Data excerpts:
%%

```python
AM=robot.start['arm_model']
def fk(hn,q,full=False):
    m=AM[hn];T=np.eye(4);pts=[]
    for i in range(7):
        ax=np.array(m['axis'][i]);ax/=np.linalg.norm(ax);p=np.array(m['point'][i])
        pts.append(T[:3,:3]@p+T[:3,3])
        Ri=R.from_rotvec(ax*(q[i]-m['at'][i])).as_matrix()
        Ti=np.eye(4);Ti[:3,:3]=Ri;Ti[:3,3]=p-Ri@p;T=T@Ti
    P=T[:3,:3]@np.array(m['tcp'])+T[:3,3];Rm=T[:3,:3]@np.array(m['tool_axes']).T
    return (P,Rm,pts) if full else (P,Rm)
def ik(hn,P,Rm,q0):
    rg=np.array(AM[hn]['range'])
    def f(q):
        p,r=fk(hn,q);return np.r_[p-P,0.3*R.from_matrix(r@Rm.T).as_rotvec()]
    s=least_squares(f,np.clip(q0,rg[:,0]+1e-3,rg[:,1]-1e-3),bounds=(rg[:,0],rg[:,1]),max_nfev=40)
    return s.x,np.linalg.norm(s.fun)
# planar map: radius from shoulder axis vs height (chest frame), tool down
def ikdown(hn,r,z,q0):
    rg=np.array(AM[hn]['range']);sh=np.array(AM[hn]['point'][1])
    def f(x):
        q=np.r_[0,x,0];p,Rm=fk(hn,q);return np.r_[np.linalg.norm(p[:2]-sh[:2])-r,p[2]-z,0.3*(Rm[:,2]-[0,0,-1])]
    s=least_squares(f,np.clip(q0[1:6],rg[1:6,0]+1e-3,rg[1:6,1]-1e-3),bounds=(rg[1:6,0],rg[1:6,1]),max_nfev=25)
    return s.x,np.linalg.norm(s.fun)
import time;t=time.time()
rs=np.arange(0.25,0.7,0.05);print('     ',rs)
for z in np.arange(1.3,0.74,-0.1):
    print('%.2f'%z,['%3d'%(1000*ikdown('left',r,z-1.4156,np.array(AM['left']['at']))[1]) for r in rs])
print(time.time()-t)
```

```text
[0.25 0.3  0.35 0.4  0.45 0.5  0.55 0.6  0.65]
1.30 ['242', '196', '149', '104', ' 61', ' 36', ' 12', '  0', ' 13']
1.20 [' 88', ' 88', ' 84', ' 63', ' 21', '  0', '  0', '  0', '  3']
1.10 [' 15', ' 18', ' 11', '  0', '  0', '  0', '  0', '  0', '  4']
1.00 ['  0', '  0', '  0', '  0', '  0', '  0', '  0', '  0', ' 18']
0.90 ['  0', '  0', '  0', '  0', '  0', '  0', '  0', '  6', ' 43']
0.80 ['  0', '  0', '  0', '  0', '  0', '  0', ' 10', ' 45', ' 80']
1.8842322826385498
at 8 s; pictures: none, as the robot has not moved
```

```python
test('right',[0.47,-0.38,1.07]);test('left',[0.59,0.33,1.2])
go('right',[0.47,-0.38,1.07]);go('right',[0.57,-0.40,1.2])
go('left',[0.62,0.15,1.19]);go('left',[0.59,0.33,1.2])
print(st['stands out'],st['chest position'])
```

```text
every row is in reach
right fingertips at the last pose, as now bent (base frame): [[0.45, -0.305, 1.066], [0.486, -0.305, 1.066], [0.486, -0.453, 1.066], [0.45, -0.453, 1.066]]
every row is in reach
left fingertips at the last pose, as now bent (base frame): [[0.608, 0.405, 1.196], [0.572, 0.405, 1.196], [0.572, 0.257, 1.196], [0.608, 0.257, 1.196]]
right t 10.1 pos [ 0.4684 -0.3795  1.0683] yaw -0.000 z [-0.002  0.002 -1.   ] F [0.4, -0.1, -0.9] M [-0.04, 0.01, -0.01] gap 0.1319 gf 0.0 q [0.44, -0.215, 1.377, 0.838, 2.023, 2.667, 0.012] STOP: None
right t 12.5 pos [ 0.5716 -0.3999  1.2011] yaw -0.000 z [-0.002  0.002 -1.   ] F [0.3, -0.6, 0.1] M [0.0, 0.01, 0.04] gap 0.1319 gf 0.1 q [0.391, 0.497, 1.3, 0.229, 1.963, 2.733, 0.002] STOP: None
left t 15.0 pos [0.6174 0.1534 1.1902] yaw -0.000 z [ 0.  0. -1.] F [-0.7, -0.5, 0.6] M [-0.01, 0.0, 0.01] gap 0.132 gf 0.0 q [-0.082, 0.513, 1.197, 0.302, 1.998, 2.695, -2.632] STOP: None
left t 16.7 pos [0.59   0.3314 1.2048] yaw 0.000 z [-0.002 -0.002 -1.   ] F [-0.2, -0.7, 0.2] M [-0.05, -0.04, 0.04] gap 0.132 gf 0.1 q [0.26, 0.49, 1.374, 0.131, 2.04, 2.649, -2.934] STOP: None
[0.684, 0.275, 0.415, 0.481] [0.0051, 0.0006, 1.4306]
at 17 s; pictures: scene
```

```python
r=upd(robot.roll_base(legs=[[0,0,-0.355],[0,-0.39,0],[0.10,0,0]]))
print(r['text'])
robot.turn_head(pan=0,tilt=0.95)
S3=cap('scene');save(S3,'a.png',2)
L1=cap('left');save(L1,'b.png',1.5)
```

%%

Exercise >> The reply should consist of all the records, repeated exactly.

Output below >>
```python
AM=robot.start['arm_model']
def fk(hn,q,full=False):
    m=AM[hn];T=np.eye(4);pts=[]
    for i in range(7):
        ax=np.array(m['axis'][i]);ax/=np.linalg.norm(ax);p=np.array(m['point'][i])
        pts.append(T[:3,:3]@p+T[:3,3])
        Ri=R.from_rotvec(ax*(q[i]-m['at'][i])).as_matrix()
        Ti=np.eye(4);Ti[:3,:3]=Ri;Ti[:3,3]=p-Ri@p;T=T@Ti
    P=T[:3,:3]@np.array(m['tcp'])+T[:3,3];Rm=T[:3,:3]@np.array(m['tool_axes']).T
    return (P,Rm,pts) if full else (P,Rm)
def ik(hn,P,Rm,q0):
    rg=np.array(AM[hn]['range'])
    def f(q):
        p,r=fk(hn,q);return np.r_[p-P,0.3*R.from_matrix(r@Rm.T).as_rotvec()]
    s=least_squares(f,np.clip(q0,rg[:,0]+1e-3,rg[:,1]-1e-3),bounds=(rg[:,0],rg[:,1]),max_nfev=40)
    return s.x,np.linalg.norm(s.fun)
# planar map: radius from shoulder axis vs height (chest frame), tool down
def ikdown(hn,r,z,q0):
    rg=np.array(AM[hn]['range']);sh=np.array(AM[hn]['point'][1])
    def f(x):
        q=np.r_[0,x,0];p,Rm=fk(hn,q);return np.r_[np.linalg.norm(p[:2]-sh[:2])-r,p[2]-z,0.3*(Rm[:,2]-[0,0,-1])]
    s=least_squares(f,np.clip(q0[1:6],rg[1:6,0]+1e-3,rg[1:6,1]-1e-3),bounds=(rg[1:6,0],rg[1:6,1]),max_nfev=25)
    return s.x,np.linalg.norm(s.fun)
import time;t=time.time()
rs=np.arange(0.25,0.7,0.05);print('     ',rs)
for z in np.arange(1.3,0.74,-0.1):
    print('%.2f'%z,['%3d'%(1000*ikdown('left',r,z-1.4156,np.array(AM['left']['at']))[1]) for r in rs])
print(time.time()-t)
```

```text
[0.25 0.3  0.35 0.4  0.45 0.5  0.55 0.6  0.65]
1.30 ['242', '196', '149', '104', ' 61', ' 36', ' 12', '  0', ' 13']
1.20 [' 88', ' 88', ' 84', ' 63', ' 21', '  0', '  0', '  0', '  3']
1.10 [' 15', ' 18', ' 11', '  0', '  0', '  0', '  0', '  0', '  4']
1.00 ['  0', '  0', '  0', '  0', '  0', '  0', '  0', '  0', ' 18']
0.90 ['  0', '  0', '  0', '  0', '  0', '  0', '  0', '  6', ' 43']
0.80 ['  0', '  0', '  0', '  0', '  0', '  0', ' 10', ' 45', ' 80']
1.8842322826385498
at 8 s; pictures: none, as the robot has not moved
```

```python
test('right',[0.47,-0.38,1.07]);test('left',[0.59,0.33,1.2])
go('right',[0.47,-0.38,1.07]);go('right',[0.57,-0.40,1.2])
go('left',[0.62,0.15,1.19]);go('left',[0.59,0.33,1.2])
print(st['stands out'],st['chest position'])
```

```text
every row is in reach
right fingertips at the last pose, as now bent (base frame): [[0.45, -0.305, 1.066], [0.486, -0.305, 1.066], [0.486, -0.453, 1.066], [0.45, -0.453, 1.066]]
every row is in reach
left fingertips at the last pose, as now bent (base frame): [[0.608, 0.405, 1.196], [0.572, 0.405, 1.196], [0.572, 0.257, 1.196], [0.608, 0.257, 1.196]]
right t 10.1 pos [ 0.4684 -0.3795  1.0683] yaw -0.000 z [-0.002  0.002 -1.   ] F [0.4, -0.1, -0.9] M [-0.04, 0.01, -0.01] gap 0.1319 gf 0.0 q [0.44, -0.215, 1.377, 0.838, 2.023, 2.667, 0.012] STOP: None
right t 12.5 pos [ 0.5716 -0.3999  1.2011] yaw -0.000 z [-0.002  0.002 -1.   ] F [0.3, -0.6, 0.1] M [0.0, 0.01, 0.04] gap 0.1319 gf 0.1 q [0.391, 0.497, 1.3, 0.229, 1.963, 2.733, 0.002] STOP: None
left t 15.0 pos [0.6174 0.1534 1.1902] yaw -0.000 z [ 0.  0. -1.] F [-0.7, -0.5, 0.6] M [-0.01, 0.0, 0.01] gap 0.132 gf 0.0 q [-0.082, 0.513, 1.197, 0.302, 1.998, 2.695, -2.632] STOP: None
left t 16.7 pos [0.59   0.3314 1.2048] yaw 0.000 z [-0.002 -0.002 -1.   ] F [-0.2, -0.7, 0.2] M [-0.05, -0.04, 0.04] gap 0.132 gf 0.1 q [0.26, 0.49, 1.374, 0.131, 2.04, 2.649, -2.934] STOP: None
[0.684, 0.275, 0.415, 0.481] [0.0051, 0.0006, 1.4306]
at 17 s; pictures: scene
```

```python
r=upd(robot.roll_base(legs=[[0,0,-0.355],[0,-0.39,0],[0.10,0,0]]))
print(r['text'])
robot.turn_head(pan=0,tilt=0.95)
S3=cap('scene');save(S3,'a.png',2)
L1=cap('left');save(L1,'b.png',1.5)
```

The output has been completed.